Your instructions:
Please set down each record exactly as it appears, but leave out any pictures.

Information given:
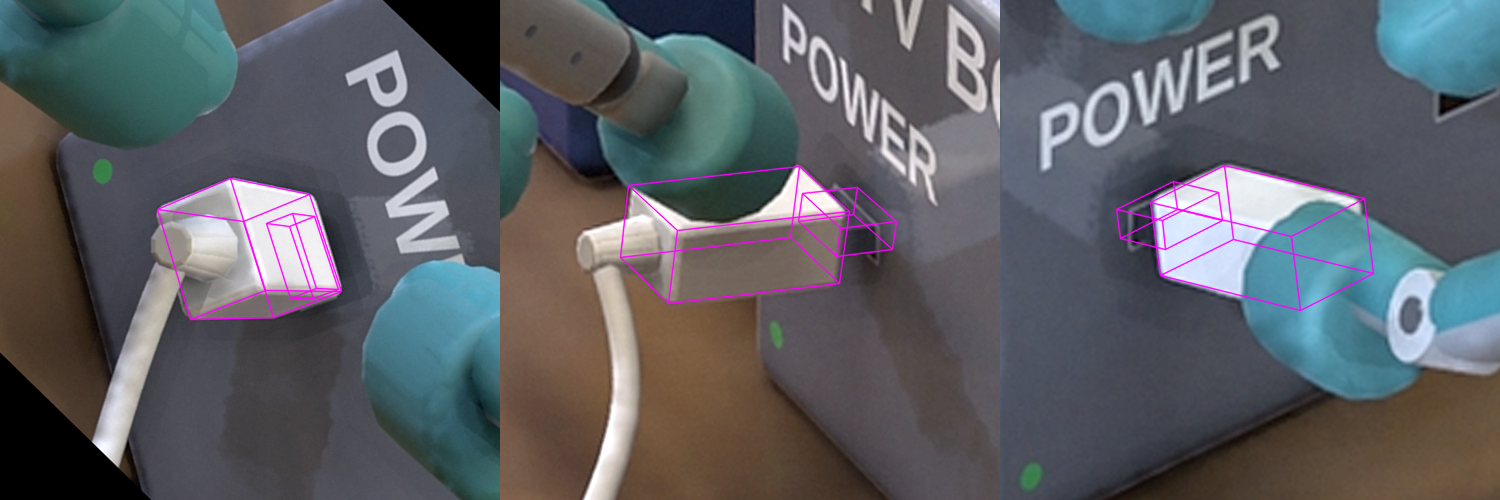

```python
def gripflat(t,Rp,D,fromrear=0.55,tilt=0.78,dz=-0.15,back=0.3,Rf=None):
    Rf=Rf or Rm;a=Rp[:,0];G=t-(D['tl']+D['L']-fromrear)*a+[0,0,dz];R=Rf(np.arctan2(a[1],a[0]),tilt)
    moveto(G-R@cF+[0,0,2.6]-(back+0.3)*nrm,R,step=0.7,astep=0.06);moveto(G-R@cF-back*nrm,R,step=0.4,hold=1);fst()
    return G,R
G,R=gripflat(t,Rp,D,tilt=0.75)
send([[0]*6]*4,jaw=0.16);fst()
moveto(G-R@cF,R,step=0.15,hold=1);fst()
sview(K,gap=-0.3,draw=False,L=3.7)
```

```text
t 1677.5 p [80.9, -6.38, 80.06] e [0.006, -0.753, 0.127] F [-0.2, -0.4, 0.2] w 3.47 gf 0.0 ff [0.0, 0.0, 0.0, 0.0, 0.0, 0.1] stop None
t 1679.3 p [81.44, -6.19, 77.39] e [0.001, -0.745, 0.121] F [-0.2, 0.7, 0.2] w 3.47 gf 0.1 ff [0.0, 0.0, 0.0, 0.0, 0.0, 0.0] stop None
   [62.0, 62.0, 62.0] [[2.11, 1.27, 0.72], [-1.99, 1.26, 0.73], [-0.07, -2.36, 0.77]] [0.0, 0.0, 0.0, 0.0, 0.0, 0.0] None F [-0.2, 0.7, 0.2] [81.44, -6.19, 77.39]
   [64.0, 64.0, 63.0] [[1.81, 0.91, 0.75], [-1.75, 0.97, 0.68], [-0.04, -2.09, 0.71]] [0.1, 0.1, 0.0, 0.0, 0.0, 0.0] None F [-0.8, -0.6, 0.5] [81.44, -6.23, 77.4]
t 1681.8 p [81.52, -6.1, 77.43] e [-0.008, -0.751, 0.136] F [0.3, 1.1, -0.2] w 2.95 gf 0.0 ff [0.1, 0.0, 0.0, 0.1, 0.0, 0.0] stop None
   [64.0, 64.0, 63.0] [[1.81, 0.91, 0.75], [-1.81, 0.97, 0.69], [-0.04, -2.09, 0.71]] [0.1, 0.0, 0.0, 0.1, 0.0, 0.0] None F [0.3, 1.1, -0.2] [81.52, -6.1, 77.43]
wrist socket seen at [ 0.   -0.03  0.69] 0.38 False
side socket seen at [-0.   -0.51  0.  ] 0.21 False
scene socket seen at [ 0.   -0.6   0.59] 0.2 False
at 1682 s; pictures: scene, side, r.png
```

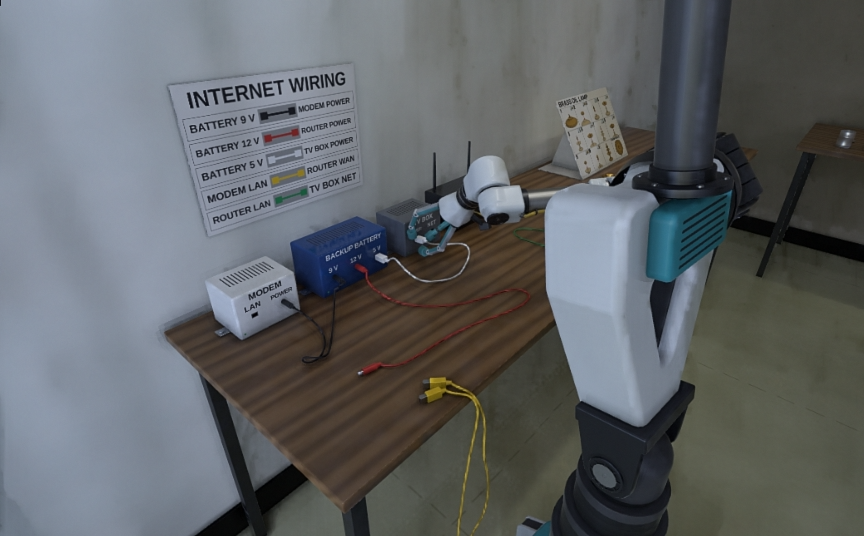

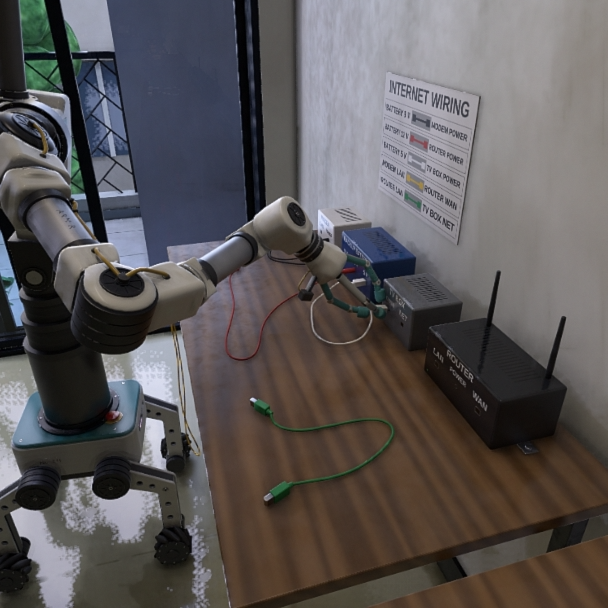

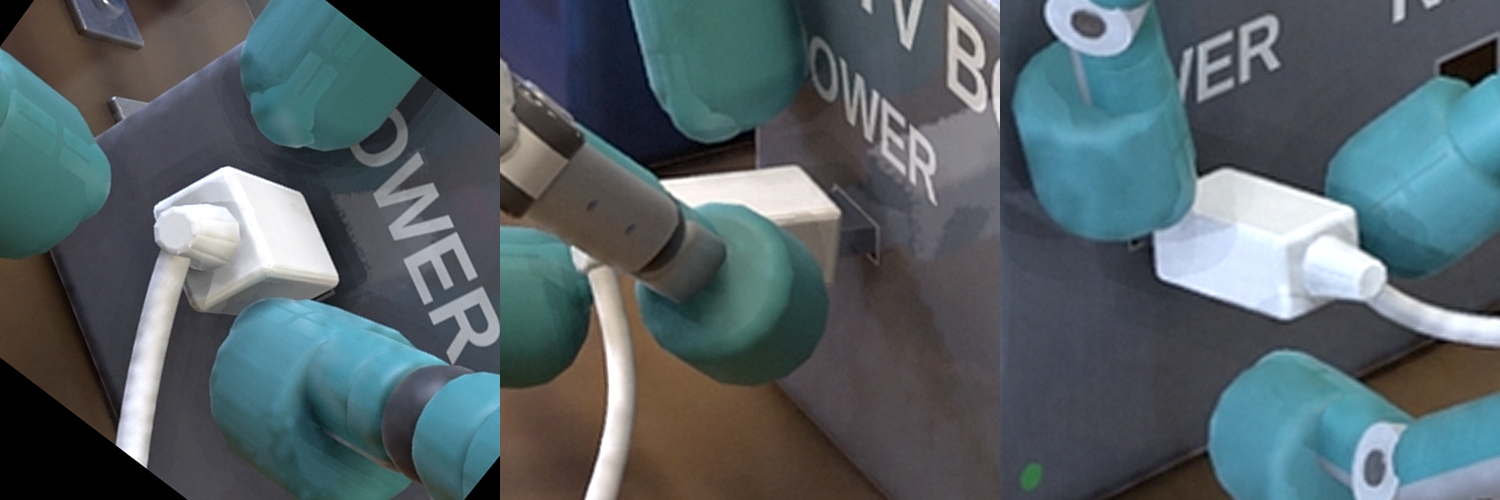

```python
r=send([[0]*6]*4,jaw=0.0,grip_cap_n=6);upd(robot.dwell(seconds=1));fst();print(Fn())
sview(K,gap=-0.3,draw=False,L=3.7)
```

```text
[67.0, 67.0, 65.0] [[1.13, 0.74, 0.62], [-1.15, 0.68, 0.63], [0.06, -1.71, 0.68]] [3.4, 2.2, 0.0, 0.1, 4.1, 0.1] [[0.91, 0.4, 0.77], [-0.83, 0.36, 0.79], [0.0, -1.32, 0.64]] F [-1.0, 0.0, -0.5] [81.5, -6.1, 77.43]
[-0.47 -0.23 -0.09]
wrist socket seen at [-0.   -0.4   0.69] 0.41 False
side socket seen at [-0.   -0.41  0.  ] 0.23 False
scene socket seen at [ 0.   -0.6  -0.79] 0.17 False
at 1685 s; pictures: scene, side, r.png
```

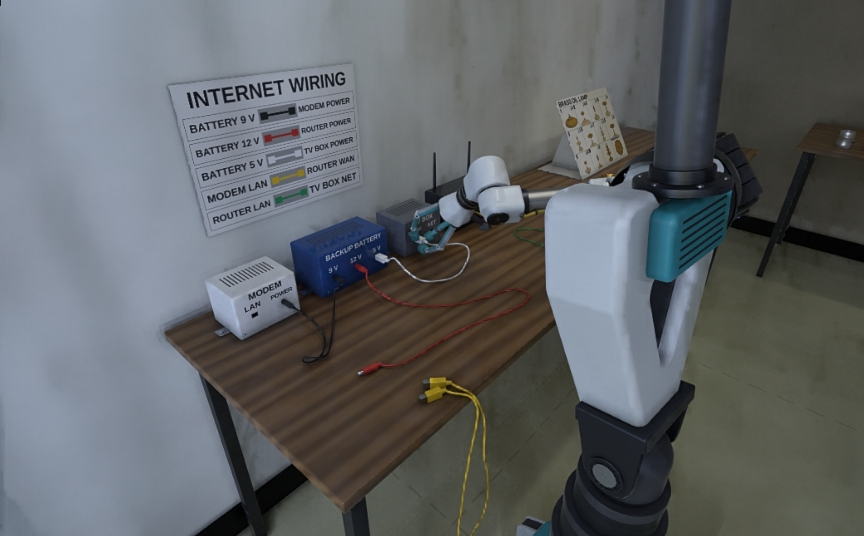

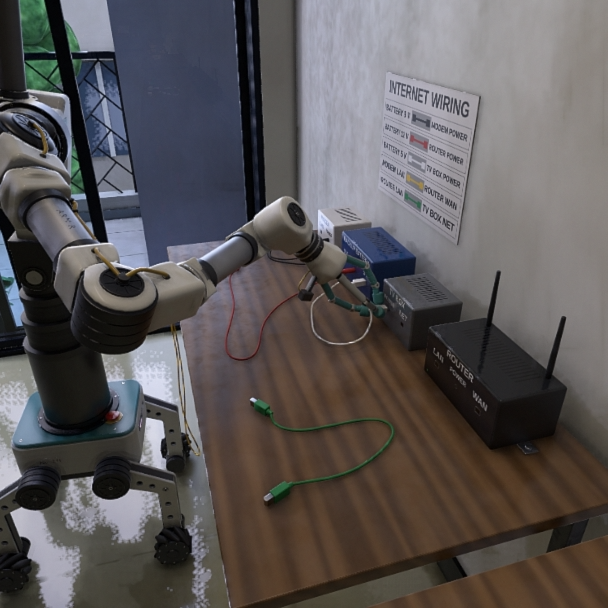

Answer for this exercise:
```python
def gripflat(t,Rp,D,fromrear=0.55,tilt=0.78,dz=-0.15,back=0.3,Rf=None):
    Rf=Rf or Rm;a=Rp[:,0];G=t-(D['tl']+D['L']-fromrear)*a+[0,0,dz];R=Rf(np.arctan2(a[1],a[0]),tilt)
    moveto(G-R@cF+[0,0,2.6]-(back+0.3)*nrm,R,step=0.7,astep=0.06);moveto(G-R@cF-back*nrm,R,step=0.4,hold=1);fst()
    return G,R
G,R=gripflat(t,Rp,D,tilt=0.75)
send([[0]*6]*4,jaw=0.16);fst()
moveto(G-R@cF,R,step=0.15,hold=1);fst()
sview(K,gap=-0.3,draw=False,L=3.7)
```

```text
t 1677.5 p [80.9, -6.38, 80.06] e [0.006, -0.753, 0.127] F [-0.2, -0.4, 0.2] w 3.47 gf 0.0 ff [0.0, 0.0, 0.0, 0.0, 0.0, 0.1] stop None
t 1679.3 p [81.44, -6.19, 77.39] e [0.001, -0.745, 0.121] F [-0.2, 0.7, 0.2] w 3.47 gf 0.1 ff [0.0, 0.0, 0.0, 0.0, 0.0, 0.0] stop None
   [62.0, 62.0, 62.0] [[2.11, 1.27, 0.72], [-1.99, 1.26, 0.73], [-0.07, -2.36, 0.77]] [0.0, 0.0, 0.0, 0.0, 0.0, 0.0] None F [-0.2, 0.7, 0.2] [81.44, -6.19, 77.39]
   [64.0, 64.0, 63.0] [[1.81, 0.91, 0.75], [-1.75, 0.97, 0.68], [-0.04, -2.09, 0.71]] [0.1, 0.1, 0.0, 0.0, 0.0, 0.0] None F [-0.8, -0.6, 0.5] [81.44, -6.23, 77.4]
t 1681.8 p [81.52, -6.1, 77.43] e [-0.008, -0.751, 0.136] F [0.3, 1.1, -0.2] w 2.95 gf 0.0 ff [0.1, 0.0, 0.0, 0.1, 0.0, 0.0] stop None
   [64.0, 64.0, 63.0] [[1.81, 0.91, 0.75], [-1.81, 0.97, 0.69], [-0.04, -2.09, 0.71]] [0.1, 0.0, 0.0, 0.1, 0.0, 0.0] None F [0.3, 1.1, -0.2] [81.52, -6.1, 77.43]
wrist socket seen at [ 0.   -0.03  0.69] 0.38 False
side socket seen at [-0.   -0.51  0.  ] 0.21 False
scene socket seen at [ 0.   -0.6   0.59] 0.2 False
at 1682 s; pictures: scene, side, r.png
```




```python
r=send([[0]*6]*4,jaw=0.0,grip_cap_n=6);upd(robot.dwell(seconds=1));fst();print(Fn())
sview(K,gap=-0.3,draw=False,L=3.7)
```

```text
[67.0, 67.0, 65.0] [[1.13, 0.74, 0.62], [-1.15, 0.68, 0.63], [0.06, -1.71, 0.68]] [3.4, 2.2, 0.0, 0.1, 4.1, 0.1] [[0.91, 0.4, 0.77], [-0.83, 0.36, 0.79], [0.0, -1.32, 0.64]] F [-1.0, 0.0, -0.5] [81.5, -6.1, 77.43]
[-0.47 -0.23 -0.09]
wrist socket seen at [-0.   -0.4   0.69] 0.41 False
side socket seen at [-0.   -0.41  0.  ] 0.23 False
scene socket seen at [ 0.   -0.6  -0.79] 0.17 False
at 1685 s; pictures: scene, side, r.png
```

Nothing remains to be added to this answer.